Non-human identities aren’t passive anymore. They run jobs, deploy code, handle secrets, move data across clouds, and hold the keys to your most sensitive infrastructure. Every API token, client ID, and machine credential is a door. Too many doors stay wide open, invisible, and unmanaged.
The rise of distributed systems has multiplied these identities faster than teams can track them. Each microservice, automation script, and CI/CD pipeline generates more machine credentials. They authenticate without human oversight. They persist for years. They get copied across environments. They rarely expire until something breaks. This is the hidden surface area most attackers look for.
The old manual methods—spreadsheets, ad-hoc vault entries, periodic cleanups—do not scale. Non-human identity lifecycle management requires automated detection, ephemeral credentialing, and clear policy enforcement. Granular audit logs that tell you exactly when and where a machine identity acted are no longer nice-to-have.
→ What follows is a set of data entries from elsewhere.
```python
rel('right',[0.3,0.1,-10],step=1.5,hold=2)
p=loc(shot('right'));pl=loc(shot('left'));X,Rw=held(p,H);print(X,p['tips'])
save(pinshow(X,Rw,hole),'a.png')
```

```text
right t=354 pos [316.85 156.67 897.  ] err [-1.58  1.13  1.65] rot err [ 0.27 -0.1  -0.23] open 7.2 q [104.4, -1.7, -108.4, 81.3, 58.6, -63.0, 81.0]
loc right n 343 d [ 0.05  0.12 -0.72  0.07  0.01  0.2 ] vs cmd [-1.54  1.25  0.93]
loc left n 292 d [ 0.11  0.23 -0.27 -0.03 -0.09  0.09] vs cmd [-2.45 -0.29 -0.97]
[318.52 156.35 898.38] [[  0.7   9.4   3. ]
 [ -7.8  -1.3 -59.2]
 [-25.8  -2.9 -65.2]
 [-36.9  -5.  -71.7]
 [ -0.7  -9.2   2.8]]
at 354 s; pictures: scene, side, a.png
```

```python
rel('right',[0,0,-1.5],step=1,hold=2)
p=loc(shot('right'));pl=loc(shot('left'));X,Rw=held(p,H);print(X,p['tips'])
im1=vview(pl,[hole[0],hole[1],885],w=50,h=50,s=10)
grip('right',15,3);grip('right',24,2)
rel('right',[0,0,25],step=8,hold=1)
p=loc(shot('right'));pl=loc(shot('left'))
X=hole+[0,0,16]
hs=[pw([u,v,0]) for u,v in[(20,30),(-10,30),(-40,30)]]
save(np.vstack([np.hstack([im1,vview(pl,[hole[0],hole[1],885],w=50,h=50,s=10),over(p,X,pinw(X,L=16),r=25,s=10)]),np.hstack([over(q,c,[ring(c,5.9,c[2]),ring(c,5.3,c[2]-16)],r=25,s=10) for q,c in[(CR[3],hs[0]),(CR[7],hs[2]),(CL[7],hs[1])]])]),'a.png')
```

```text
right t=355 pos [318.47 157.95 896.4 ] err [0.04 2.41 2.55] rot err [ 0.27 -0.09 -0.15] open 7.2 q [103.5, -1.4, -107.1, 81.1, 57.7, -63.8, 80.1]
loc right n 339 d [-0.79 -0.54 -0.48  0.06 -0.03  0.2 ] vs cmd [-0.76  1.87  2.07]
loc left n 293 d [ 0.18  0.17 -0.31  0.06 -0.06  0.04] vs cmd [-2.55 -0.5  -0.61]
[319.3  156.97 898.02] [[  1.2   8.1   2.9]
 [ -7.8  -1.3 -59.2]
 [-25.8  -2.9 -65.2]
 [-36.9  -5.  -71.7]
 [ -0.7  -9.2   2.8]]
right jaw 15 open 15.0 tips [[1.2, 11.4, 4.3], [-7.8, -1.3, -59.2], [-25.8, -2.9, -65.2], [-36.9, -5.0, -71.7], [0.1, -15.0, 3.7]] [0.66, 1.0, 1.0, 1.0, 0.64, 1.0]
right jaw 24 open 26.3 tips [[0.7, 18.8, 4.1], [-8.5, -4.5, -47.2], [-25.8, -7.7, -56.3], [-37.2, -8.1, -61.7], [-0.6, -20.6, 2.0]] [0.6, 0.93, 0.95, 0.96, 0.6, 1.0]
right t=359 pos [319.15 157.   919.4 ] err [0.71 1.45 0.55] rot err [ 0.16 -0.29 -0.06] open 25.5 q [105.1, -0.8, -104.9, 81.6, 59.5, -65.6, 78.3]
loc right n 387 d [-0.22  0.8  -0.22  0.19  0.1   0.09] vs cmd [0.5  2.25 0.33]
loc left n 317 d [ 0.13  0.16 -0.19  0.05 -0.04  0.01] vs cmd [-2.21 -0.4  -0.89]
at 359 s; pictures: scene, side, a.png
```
They are table stakes.
The best systems now treat non-human identities as first-class citizens of security architecture. They use dynamic secrets to limit credential lifetime, require just-in-time access, and tie every action to a traceable identity. Rotate, revoke, and recreate are automated verbs in these pipelines. This eliminates static keys, reduces blast radius, and enforces least privilege without slowing down delivery.